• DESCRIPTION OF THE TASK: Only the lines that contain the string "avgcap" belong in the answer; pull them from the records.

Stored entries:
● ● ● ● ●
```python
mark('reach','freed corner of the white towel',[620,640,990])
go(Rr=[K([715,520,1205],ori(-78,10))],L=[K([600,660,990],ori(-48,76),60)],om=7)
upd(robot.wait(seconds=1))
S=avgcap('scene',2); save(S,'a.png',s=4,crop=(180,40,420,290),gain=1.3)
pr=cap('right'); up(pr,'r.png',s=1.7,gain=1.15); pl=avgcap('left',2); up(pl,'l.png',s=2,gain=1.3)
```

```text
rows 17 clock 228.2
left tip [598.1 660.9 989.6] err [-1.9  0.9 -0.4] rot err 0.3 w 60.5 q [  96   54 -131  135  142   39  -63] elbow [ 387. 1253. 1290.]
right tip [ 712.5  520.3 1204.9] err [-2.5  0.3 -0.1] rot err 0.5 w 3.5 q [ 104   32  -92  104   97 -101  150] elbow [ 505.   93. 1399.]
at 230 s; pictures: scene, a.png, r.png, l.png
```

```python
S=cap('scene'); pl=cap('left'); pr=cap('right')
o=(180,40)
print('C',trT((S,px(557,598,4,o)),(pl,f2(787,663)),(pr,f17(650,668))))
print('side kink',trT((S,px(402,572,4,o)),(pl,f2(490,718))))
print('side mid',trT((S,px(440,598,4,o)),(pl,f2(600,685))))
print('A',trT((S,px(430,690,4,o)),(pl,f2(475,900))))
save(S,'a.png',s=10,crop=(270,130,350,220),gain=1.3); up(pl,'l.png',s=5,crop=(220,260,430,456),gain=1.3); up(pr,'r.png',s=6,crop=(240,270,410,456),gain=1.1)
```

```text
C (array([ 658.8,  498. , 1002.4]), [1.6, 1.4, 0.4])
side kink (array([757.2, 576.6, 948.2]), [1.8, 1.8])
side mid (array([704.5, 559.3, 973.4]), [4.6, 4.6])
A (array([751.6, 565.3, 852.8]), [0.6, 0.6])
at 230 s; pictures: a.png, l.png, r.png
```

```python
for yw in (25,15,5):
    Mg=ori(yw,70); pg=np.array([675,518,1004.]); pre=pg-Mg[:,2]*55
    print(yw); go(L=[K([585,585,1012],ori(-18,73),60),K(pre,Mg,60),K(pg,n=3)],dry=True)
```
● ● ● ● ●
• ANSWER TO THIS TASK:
S=avgcap('scene',2); save(S,'a.png',s=4,crop=(180,40,420,290),gain=1.3)
pr=cap('right'); up(pr,'r.png',s=1.7,gain=1.15); pl=avgcap('left',2); up(pl,'l.png',s=2,gain=1.3)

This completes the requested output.